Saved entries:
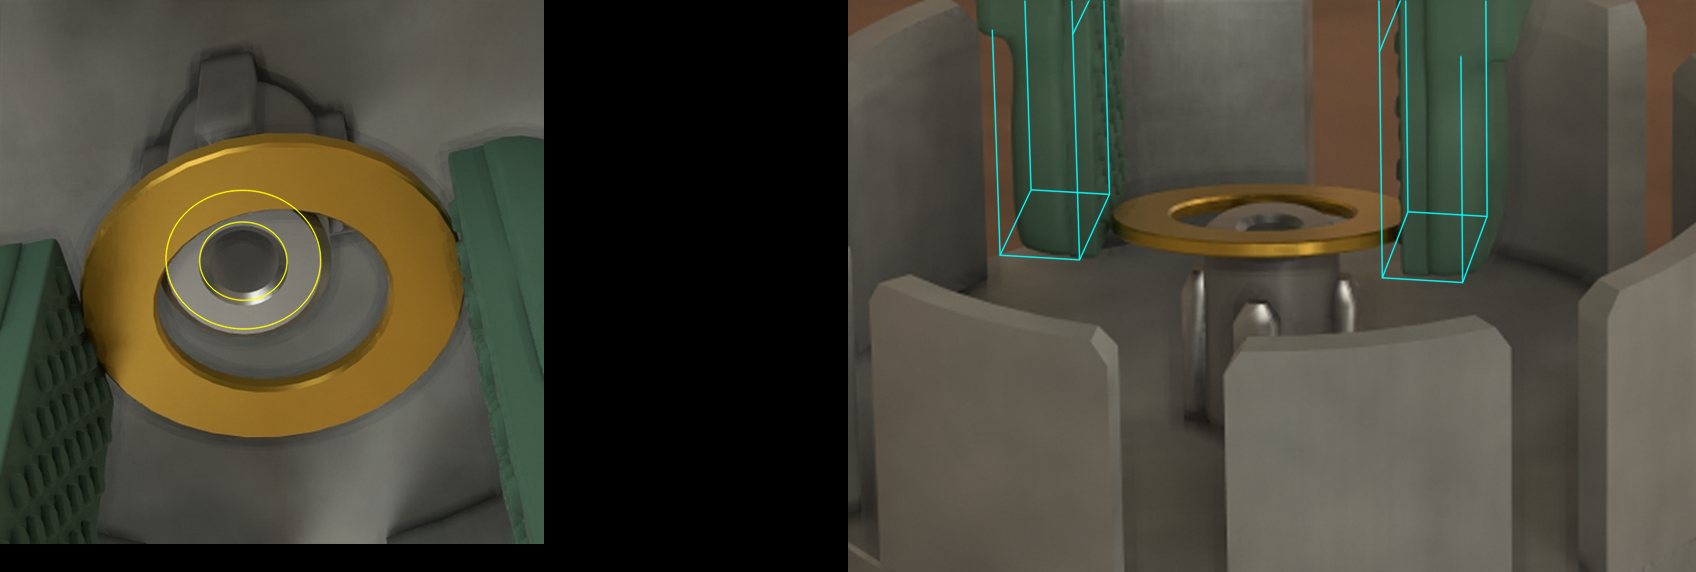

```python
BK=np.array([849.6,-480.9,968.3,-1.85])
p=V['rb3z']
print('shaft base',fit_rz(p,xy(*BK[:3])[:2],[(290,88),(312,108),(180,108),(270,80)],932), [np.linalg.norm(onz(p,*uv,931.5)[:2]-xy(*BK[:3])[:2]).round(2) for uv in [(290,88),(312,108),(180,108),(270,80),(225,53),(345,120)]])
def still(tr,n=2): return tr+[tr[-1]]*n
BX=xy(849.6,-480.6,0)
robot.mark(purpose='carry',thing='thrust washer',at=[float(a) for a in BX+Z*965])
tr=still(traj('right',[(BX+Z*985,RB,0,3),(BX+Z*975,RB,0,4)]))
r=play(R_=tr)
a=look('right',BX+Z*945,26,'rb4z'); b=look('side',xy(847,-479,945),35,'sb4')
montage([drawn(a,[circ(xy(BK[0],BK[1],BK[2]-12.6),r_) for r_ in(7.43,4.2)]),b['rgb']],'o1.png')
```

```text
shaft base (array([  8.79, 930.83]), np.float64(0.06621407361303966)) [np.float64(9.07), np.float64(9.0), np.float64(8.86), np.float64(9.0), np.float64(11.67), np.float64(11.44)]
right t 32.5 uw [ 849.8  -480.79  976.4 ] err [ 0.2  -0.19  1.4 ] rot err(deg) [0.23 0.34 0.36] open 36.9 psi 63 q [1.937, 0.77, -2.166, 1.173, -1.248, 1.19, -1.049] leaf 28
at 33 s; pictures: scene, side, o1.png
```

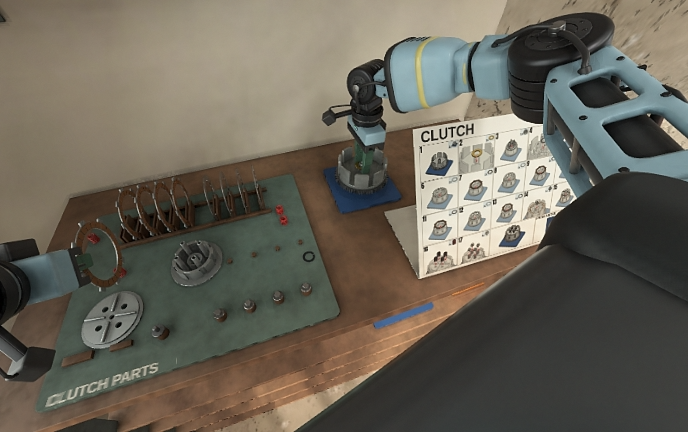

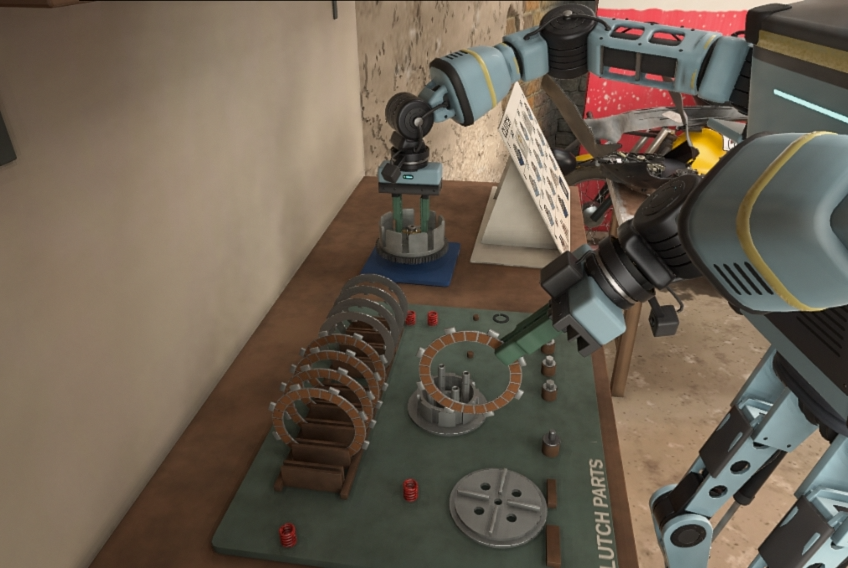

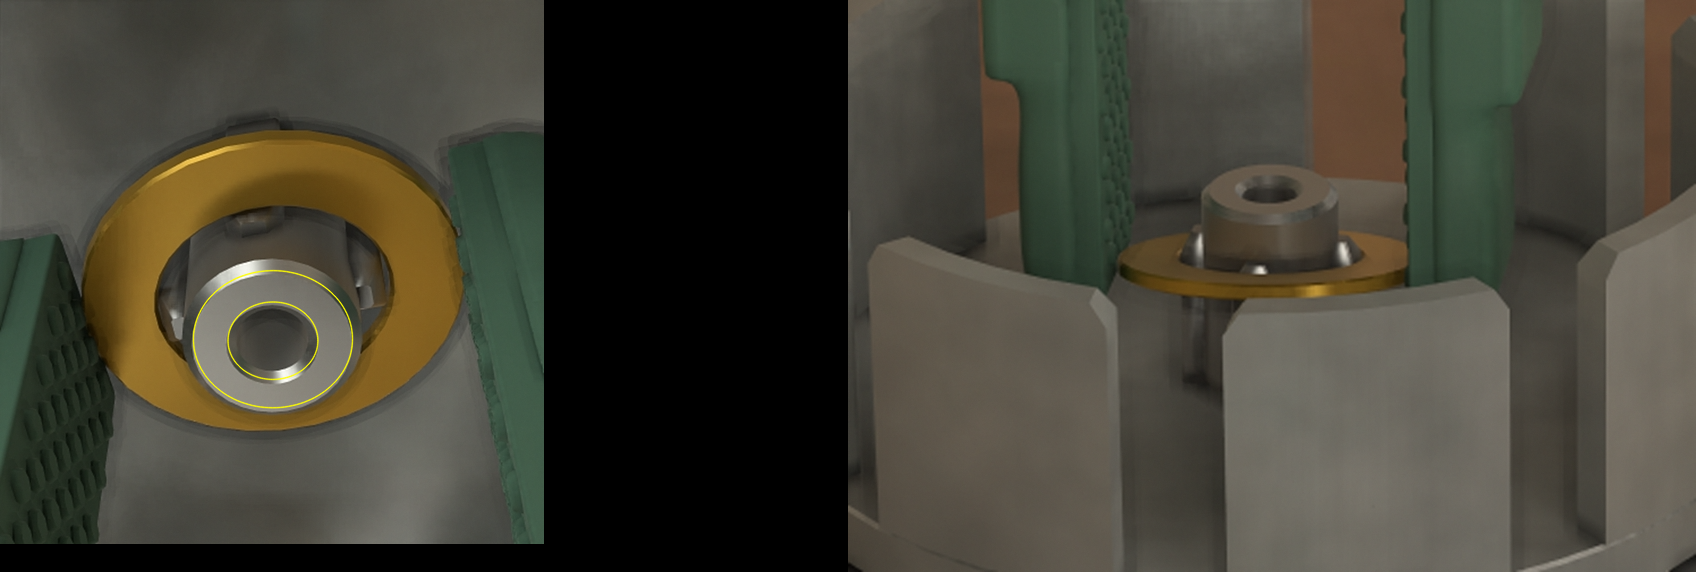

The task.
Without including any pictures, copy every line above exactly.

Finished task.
```python
BK=np.array([849.6,-480.9,968.3,-1.85])
p=V['rb3z']
print('shaft base',fit_rz(p,xy(*BK[:3])[:2],[(290,88),(312,108),(180,108),(270,80)],932), [np.linalg.norm(onz(p,*uv,931.5)[:2]-xy(*BK[:3])[:2]).round(2) for uv in [(290,88),(312,108),(180,108),(270,80),(225,53),(345,120)]])
def still(tr,n=2): return tr+[tr[-1]]*n
BX=xy(849.6,-480.6,0)
robot.mark(purpose='carry',thing='thrust washer',at=[float(a) for a in BX+Z*965])
tr=still(traj('right',[(BX+Z*985,RB,0,3),(BX+Z*975,RB,0,4)]))
r=play(R_=tr)
a=look('right',BX+Z*945,26,'rb4z'); b=look('side',xy(847,-479,945),35,'sb4')
montage([drawn(a,[circ(xy(BK[0],BK[1],BK[2]-12.6),r_) for r_ in(7.43,4.2)]),b['rgb']],'o1.png')
```

```text
shaft base (array([  8.79, 930.83]), np.float64(0.06621407361303966)) [np.float64(9.07), np.float64(9.0), np.float64(8.86), np.float64(9.0), np.float64(11.67), np.float64(11.44)]
right t 32.5 uw [ 849.8  -480.79  976.4 ] err [ 0.2  -0.19  1.4 ] rot err(deg) [0.23 0.34 0.36] open 36.9 psi 63 q [1.937, 0.77, -2.166, 1.173, -1.248, 1.19, -1.049] leaf 28
at 33 s; pictures: scene, side, o1.png
```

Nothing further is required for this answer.